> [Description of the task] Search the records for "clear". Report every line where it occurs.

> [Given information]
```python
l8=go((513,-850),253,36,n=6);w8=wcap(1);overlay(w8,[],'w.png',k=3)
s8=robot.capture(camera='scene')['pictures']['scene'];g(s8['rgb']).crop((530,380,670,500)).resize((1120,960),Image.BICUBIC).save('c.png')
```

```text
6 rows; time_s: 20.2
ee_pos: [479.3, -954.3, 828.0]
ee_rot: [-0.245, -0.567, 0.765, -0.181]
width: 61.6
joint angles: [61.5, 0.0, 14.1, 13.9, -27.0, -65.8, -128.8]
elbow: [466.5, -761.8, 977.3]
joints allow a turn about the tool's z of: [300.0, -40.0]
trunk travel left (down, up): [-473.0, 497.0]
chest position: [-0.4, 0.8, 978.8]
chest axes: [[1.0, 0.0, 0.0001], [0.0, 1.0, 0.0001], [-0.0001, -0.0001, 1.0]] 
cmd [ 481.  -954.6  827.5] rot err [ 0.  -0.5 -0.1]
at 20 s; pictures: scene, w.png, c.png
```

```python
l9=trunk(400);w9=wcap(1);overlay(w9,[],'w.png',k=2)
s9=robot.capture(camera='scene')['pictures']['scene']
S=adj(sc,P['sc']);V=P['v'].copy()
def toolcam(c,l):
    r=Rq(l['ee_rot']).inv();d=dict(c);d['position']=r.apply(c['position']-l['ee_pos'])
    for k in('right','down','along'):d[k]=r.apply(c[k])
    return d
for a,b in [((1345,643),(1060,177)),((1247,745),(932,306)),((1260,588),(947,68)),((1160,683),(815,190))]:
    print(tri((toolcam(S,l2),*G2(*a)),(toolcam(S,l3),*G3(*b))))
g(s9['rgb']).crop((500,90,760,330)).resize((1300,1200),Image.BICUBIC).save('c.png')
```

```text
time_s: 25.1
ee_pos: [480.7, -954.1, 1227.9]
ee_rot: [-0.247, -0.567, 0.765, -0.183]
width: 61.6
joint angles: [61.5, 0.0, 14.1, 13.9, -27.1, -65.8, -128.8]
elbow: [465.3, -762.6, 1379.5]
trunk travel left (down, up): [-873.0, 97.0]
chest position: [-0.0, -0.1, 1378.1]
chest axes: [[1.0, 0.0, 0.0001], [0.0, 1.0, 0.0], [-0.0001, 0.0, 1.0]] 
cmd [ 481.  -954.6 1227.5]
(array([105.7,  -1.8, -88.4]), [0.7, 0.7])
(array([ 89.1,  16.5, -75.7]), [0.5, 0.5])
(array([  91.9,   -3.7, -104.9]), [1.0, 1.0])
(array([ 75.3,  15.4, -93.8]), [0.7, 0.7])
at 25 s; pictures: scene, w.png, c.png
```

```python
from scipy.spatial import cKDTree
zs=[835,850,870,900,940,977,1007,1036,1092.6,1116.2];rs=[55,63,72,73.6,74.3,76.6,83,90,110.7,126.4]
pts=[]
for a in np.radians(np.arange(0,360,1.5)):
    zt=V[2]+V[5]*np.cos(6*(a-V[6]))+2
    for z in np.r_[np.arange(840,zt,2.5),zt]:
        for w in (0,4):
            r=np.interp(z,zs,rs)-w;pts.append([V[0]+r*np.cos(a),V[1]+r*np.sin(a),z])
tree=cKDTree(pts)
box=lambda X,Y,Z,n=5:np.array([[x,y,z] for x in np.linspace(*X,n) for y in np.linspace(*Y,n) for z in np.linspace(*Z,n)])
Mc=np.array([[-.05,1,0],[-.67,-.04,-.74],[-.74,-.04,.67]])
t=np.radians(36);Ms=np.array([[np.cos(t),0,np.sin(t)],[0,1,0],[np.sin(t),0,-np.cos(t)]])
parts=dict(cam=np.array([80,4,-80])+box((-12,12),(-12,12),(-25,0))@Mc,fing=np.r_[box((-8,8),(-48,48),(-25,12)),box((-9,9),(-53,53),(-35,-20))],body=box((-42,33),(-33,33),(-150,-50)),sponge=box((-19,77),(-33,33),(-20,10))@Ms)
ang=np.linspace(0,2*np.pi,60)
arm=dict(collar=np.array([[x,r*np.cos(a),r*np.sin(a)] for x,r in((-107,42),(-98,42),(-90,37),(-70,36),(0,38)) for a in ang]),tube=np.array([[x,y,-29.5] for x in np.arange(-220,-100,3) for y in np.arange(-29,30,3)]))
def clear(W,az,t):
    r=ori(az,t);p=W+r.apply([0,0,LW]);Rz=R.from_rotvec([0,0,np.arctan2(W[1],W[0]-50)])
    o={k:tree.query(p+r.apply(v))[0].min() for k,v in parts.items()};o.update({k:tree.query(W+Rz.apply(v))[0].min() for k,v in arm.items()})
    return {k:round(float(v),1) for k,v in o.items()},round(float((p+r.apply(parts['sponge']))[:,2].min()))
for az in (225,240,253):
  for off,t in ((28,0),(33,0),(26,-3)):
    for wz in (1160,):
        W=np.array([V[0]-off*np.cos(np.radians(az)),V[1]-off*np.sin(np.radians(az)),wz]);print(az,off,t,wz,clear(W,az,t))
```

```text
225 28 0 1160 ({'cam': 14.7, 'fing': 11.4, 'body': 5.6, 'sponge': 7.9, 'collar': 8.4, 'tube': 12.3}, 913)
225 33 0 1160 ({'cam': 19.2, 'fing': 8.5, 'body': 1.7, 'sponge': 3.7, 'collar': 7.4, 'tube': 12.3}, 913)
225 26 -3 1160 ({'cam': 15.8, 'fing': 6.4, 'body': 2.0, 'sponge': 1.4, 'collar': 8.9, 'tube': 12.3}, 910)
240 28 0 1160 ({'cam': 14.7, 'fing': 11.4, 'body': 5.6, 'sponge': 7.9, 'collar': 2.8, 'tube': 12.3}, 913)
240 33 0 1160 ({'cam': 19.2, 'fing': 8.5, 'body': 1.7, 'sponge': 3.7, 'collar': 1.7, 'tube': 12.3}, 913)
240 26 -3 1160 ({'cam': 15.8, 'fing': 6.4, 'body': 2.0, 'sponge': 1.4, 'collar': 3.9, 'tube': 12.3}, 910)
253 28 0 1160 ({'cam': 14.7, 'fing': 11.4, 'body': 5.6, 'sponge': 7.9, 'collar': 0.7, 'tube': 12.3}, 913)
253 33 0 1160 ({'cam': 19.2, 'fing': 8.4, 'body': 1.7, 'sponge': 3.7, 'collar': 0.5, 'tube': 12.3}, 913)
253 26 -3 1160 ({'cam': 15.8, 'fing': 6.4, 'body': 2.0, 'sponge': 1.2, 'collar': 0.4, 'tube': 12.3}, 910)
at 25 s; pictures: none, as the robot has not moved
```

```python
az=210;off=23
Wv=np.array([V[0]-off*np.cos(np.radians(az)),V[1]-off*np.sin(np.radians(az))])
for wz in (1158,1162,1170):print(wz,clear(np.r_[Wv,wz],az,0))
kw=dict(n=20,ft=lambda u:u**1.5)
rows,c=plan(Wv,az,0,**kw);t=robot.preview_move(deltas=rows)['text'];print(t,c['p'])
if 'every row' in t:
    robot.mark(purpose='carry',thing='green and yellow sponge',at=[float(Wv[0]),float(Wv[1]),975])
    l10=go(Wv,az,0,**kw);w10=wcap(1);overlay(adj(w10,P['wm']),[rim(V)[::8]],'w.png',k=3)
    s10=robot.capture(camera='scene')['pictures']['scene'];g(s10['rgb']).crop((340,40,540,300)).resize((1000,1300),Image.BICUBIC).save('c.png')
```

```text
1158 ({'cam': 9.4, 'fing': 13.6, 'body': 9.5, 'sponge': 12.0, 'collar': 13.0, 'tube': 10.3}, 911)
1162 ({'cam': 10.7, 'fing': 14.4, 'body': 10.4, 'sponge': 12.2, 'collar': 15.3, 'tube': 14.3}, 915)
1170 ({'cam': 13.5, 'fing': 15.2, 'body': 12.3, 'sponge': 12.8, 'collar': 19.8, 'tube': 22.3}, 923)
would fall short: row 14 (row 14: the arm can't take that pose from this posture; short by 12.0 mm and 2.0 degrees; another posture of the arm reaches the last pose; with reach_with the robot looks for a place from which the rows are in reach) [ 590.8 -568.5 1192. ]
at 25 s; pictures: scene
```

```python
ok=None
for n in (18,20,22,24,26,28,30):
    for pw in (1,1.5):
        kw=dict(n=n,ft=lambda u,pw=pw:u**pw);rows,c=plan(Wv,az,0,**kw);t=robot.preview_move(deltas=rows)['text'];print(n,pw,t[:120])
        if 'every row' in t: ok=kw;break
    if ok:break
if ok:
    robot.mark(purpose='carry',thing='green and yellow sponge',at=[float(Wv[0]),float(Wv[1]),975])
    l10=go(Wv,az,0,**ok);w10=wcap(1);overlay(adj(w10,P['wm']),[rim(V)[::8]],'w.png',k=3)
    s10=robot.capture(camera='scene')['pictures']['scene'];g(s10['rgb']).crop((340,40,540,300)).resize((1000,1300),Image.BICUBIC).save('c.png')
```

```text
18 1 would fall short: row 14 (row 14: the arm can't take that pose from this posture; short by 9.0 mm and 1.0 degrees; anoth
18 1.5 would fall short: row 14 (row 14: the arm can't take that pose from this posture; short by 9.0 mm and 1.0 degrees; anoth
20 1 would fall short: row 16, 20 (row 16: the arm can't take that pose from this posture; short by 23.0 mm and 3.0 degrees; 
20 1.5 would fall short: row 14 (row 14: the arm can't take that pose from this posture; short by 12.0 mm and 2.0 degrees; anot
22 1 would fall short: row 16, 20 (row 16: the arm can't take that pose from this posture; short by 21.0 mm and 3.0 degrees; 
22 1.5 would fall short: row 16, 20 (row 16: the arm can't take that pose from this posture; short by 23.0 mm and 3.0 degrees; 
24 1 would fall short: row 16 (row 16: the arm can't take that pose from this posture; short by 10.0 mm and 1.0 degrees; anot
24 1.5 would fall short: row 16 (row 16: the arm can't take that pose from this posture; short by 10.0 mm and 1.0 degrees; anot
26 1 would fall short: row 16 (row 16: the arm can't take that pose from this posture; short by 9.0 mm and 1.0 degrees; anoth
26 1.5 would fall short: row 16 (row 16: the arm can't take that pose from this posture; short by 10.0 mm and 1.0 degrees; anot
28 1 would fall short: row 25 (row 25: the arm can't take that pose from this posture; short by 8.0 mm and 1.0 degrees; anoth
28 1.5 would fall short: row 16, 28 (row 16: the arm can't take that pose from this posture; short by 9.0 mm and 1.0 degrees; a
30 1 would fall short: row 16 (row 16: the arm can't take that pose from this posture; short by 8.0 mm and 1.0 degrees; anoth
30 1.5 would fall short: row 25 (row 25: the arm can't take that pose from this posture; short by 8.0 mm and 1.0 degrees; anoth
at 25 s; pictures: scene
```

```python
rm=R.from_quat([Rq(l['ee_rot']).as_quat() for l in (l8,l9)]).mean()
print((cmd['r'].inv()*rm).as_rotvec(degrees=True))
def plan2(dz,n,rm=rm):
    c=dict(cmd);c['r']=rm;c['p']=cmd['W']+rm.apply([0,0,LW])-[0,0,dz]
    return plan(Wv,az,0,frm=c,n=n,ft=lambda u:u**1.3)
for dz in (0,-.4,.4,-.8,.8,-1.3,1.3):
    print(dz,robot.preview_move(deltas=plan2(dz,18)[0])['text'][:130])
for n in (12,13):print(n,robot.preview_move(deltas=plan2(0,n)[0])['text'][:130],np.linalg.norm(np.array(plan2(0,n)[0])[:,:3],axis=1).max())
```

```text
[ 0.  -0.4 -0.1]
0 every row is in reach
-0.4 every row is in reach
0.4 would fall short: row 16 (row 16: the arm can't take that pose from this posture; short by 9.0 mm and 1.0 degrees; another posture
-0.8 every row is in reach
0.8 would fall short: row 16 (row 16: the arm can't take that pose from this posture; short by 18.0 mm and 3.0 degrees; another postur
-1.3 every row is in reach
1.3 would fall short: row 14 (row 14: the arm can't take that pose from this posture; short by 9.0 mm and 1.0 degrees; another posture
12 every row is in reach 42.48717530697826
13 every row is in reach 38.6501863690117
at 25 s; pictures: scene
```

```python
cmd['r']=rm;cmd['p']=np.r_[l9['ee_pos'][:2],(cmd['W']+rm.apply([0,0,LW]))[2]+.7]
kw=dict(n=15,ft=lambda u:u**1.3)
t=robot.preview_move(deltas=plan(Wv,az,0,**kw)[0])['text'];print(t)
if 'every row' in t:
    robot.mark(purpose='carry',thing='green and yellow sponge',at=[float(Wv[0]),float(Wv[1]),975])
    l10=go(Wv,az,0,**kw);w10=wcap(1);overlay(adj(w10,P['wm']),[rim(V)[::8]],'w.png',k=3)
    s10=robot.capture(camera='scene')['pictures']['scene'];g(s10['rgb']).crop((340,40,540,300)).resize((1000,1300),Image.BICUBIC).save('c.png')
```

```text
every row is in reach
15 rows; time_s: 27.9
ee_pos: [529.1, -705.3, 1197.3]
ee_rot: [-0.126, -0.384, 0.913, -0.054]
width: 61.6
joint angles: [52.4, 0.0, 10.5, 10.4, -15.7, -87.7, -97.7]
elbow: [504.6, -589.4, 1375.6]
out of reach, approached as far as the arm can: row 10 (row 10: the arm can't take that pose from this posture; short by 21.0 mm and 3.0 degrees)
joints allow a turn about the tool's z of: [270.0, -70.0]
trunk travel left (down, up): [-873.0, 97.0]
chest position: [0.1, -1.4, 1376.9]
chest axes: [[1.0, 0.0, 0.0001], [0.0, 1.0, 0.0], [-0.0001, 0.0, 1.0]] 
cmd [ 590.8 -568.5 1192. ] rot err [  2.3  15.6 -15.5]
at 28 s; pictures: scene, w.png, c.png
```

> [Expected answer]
def clear(W,az,t):
        W=np.array([V[0]-off*np.cos(np.radians(az)),V[1]-off*np.sin(np.radians(az)),wz]);print(az,off,t,wz,clear(W,az,t))
for wz in (1158,1162,1170):print(wz,clear(np.r_[Wv,wz],az,0))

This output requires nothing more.